Tier 4 — Export Credit Agencies and Climate Finance
Bilateral ECAs and Climate Finance Windows
10
UK Export Finance (UKEF) EXPORT CREDIT AGENCY
UK government export credit agency. Relevant if UK-origin equipment, UK institutional equity, or UK engineering contractors are involved. Instruments: direct lending, guarantees to UK banks, buyer credit. UKEF has a Nigeria framework agreement and has supported LFTZ-proximate projects. Recent mandate expansion covers circular economy and net-zero infrastructure globally. Potential role: €30–50M guarantee on UK-sourced ACM technology and equipment exports.
11
US DFC (Development Finance Corporation) US GOVERNMENT DFI
US government's development finance institution (successor to OPIC). $60B investment capacity. Mandate includes circular economy, clean water infrastructure, and climate resilience. Nigeria is a priority country under USAID's LUWASH programme, which has an existing Lagos water infrastructure track. Instruments: loans, guarantees, political risk insurance, equity. Potential role: $20–40M in financing for the ultrapure water and hydrogen components, which directly align with USAID's existing Lagos water mandate.
12
Green Climate Fund (GCF) CLIMATE FINANCE
The largest global climate finance facility ($10B+ committed). Relevant windows: Mitigation (287,000 tCO₂e/yr at Phase Expanded) and Adaptation (water security in Lagos). Instruments: grants, concessional loans, equity, guarantees. GCF funding would form part or all of the 15% concessional grant tranche ($45.375M). Accredited entities in Nigeria include the AfDB and IFC. Access: via accredited entity application through AfDB's Nigeria country office. Timeline: 12–18 months for full accreditation and approval.
13
Lagos State Government (LASG) LOCAL BACKSTOP
Secondary structural comfort instrument — not a primary guarantee. LASG holds a 40% stake in Lekki Worldwide Investments Ltd (LWIL), which in turn holds 40% of LFZDC. This creates an implicit alignment between Lagos State's interests and the success of LFTZ enterprises. Additionally, the Lagos State Guarantee Scheme (operated through the Lagos Internal Revenue Service) can provide a secondary guarantee instrument for community infrastructure projects. The Lagos State Electricity Bill 2024 further strengthens LASG's ability to support energy projects in the LFTZ corridor.

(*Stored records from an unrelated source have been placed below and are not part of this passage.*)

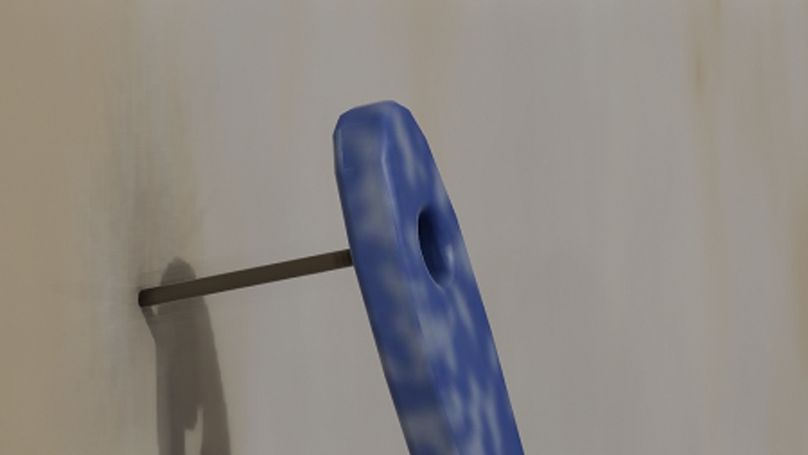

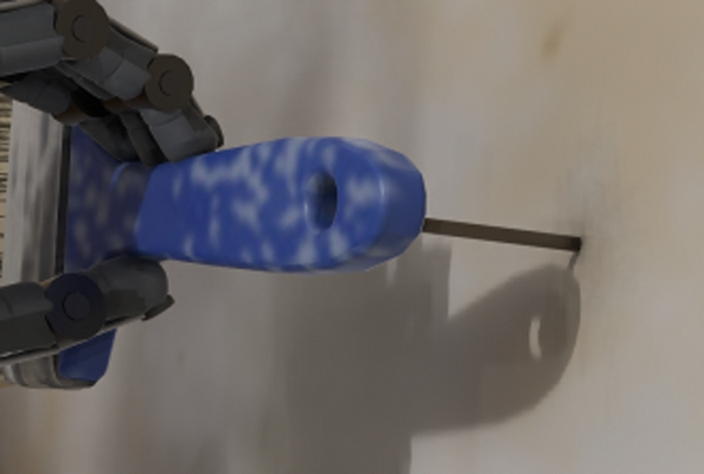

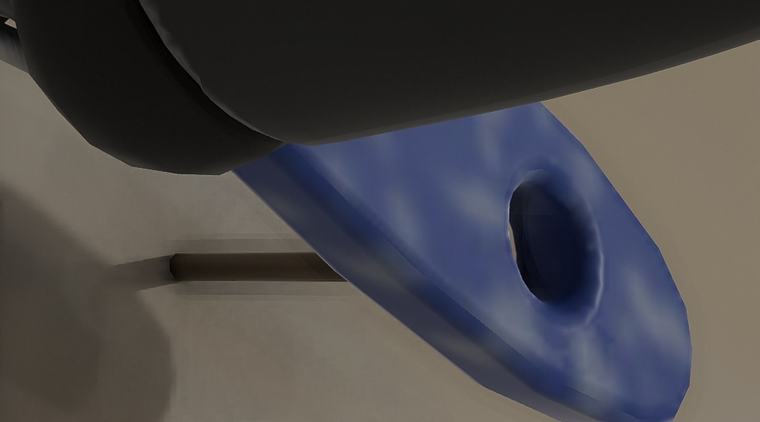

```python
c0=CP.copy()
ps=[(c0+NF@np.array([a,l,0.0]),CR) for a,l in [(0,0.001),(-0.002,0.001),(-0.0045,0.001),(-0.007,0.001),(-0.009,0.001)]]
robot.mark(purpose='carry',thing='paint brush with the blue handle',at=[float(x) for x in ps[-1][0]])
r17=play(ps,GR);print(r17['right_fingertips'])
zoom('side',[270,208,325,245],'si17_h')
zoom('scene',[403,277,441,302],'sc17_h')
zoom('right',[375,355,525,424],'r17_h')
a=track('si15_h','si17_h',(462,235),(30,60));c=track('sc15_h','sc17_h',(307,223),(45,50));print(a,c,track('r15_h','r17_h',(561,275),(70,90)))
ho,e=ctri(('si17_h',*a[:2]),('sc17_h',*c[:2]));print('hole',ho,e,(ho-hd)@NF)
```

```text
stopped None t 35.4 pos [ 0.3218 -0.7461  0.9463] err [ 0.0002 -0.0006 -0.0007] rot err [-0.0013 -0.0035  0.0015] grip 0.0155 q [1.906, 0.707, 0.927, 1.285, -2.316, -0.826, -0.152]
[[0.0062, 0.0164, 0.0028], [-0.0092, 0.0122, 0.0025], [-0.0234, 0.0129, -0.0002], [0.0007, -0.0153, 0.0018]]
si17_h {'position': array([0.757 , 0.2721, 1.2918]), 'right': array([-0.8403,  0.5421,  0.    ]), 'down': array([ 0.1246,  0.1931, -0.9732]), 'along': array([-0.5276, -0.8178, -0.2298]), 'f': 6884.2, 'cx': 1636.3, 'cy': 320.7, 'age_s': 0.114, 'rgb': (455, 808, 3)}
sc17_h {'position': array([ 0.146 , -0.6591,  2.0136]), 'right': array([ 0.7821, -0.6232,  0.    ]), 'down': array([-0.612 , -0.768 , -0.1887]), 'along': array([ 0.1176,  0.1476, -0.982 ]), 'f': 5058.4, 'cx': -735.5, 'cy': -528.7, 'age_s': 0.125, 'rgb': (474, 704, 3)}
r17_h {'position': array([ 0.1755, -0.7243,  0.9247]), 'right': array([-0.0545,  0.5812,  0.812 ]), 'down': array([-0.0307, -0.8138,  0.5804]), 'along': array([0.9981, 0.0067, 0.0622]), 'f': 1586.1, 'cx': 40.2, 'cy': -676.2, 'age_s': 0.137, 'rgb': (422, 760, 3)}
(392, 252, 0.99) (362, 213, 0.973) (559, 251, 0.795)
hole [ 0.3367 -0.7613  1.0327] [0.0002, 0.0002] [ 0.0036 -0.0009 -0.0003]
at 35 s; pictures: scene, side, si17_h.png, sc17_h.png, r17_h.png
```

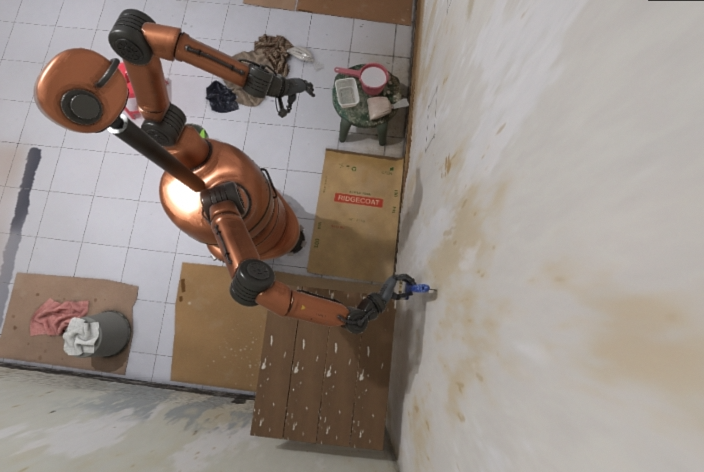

§8.2 — Guarantee Execution Timeline
Milestone
Target
Lead Entity
Status
Community Feasibility Study authorization
Q3 2026
Lagos State Govt / LAWMA
REQUIRED — triggers all downstream processes
NEPZA Enterprise License application (SPV)
T0 + 4 months
Carbotura + NEPZA
NEPZA standard 6-step procedure
FGN sovereign guarantee application (FMITI)
T0 + 3 months
Carbotura / Lagos State
CONDITIONAL — requires CFS completion as basis
MIGA political risk guarantee application
T0 + 4 months
Carbotura
Parallel to FGN application; MIGA has Lekki Seaport precedent
IFC/AfDB co-financing mandate
T0 + 5 months
Carbotura
Conditional on FGN guarantee progress
InfraCredit local currency guarantee
T0 + 6 months
Carbotura
Parallel; subject to InfraCredit investment committee
GCF concessional grant application (via AfDB)
T0 + 6 months
AfDB (accredited entity)
12–18 month approval timeline; should begin immediately
Financial close
T0 + 6 months
All parties
All tranches committed; drawdown begins
The FGN sovereign guarantee is the keystone instrument. All other multilateral, DFI, and ECA commitments are either enabled by it (MIGA, IFC, AfDB) or complementary to it (InfraCredit, AFC, GCF). The guarantee application process should begin immediately upon CFS authorization — it is the single longest-lead-time item in the financial close timeline.